OPEC+ ministers have decided to maintain the current oil output policy, which includes beginning to roll back one layer of production cuts starting in October. They also reiterated that this increase could be paused or reversed if necessary. Several ministers from the Organization of the Petroleum Exporting Countries (OPEC) and their allies, led by Russia, convened an online Joint Ministerial Monitoring Committee (JMMC) meeting on Thursday, noting high overall conformity among OPEC and non-OPEC countries participating in the Declaration of Cooperation (DoC). The committee highlighted the commitment of Iraq, Kazakhstan, and Russia to achieve full conformity and acknowledged their compensation plans for overproduced volumes since January 2024. OPEC+ members reiterated that the gradual phase-out of the voluntary production cuts could be paused or reversed based on market conditions. The JMMC will continue monitoring production adjustments and retains the authority to convene additional meetings as necessary.

Behind the headline:

  • OPEC+ is currently reducing oil production by 5.86 million barrels per day, which represents approximately 5.7% of global demand. This reduction is part of a series of measures implemented since 2022 to support the market in response to uncertainties surrounding global demand and increasing supply from outside the group.

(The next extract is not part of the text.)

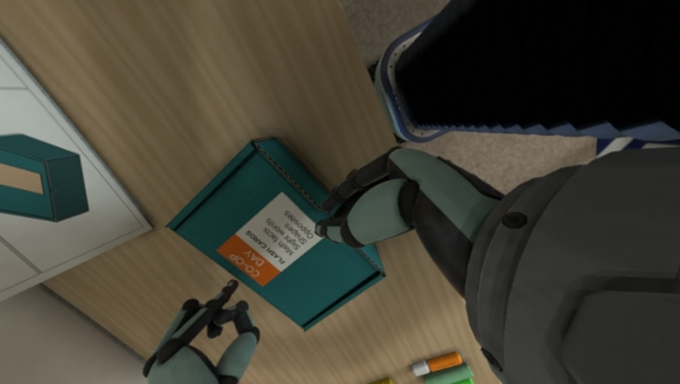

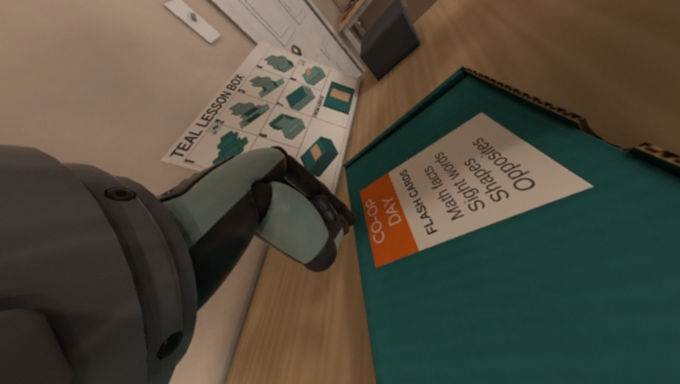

  • Oil prices have dropped from a 2024 peak of ~$87 USD per barrel in April to ~$74 USD in July, driven by concerns about demand strength. However, this week, prices found some support due to rising tensions in the Middle East.
  • “Starting from the fourth quarter, if the balance of supply and demand is positive, a partial increase in production is possible,” Russian Deputy Prime Minister Alexander Novak said.